10 Grocery Store Secrets Only the Pros Know

By Mikey Rox on 4 September 2014 1 comment

You've strolled down aisle after aisle, checked shelf after shelf. But some of these little-known grocery facts may surprise even the most grizzled grocery vet.

1. The Supermarket Is Not Your Best Bet for Fresh Food

Christina Major, creator of the Grocery Store Shopping Trip — which aims to help sufferers of Type 2 diabetes, high cholesterol, and high blood pressure — advocates for skipping the supermarket altogether when buying meats, fish, cheese, fruits, and vegetables. If you prefer freshness over frugality, that is. "The grocery store can't be fresh — it's impossible, "she says. "The foods need to travel from farm to warehouse to truck, to store… and then wait for a stockperson to put it out. By the time you see a 'fresh' vegetable, it's already days, if not weeks, old." As an alternative, Major suggests picking up these perishables at your local farmer's market and butcher.
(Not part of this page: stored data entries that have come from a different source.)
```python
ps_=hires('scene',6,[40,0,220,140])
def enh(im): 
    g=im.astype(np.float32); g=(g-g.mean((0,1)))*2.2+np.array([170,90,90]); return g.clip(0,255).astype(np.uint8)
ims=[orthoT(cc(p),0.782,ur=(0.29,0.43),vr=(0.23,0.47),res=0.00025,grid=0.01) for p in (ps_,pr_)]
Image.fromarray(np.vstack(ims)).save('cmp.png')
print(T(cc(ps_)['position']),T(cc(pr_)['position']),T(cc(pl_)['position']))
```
2. There May Be a 'Day-Old' Bread Store in Your Town

Bread is fairly expensive, but you can cut the cost by checking for markdowns in the bakery section of your grocery store on goods reaching their expiration date — or, better yet, by locating a "day-old" bread store in your area. Diane Lockard, a fellow personal finance writer at Mint.com, says that many towns have these kinds of stores (my hometown did), and she recently purchased a large amount of hot dog and hamburger buns at a big discount for a family reunion by using this tactic.

3. Your Grocery Store Has a Clearance Section

Jessica Fisher, author of the cookbook Good Cheap Eats: Everyday Dinners and Fantastic Feasts for $10 or Less, scoops up deals at her supermarket's clearance section. She says, "There are fabulous markdowns on all kinds of things that are perfectly good — sometimes years from their sell-by date — that the store is discontinuing. I've saved tons of money buying gourmet and organic items — as well as organic produce — this way." 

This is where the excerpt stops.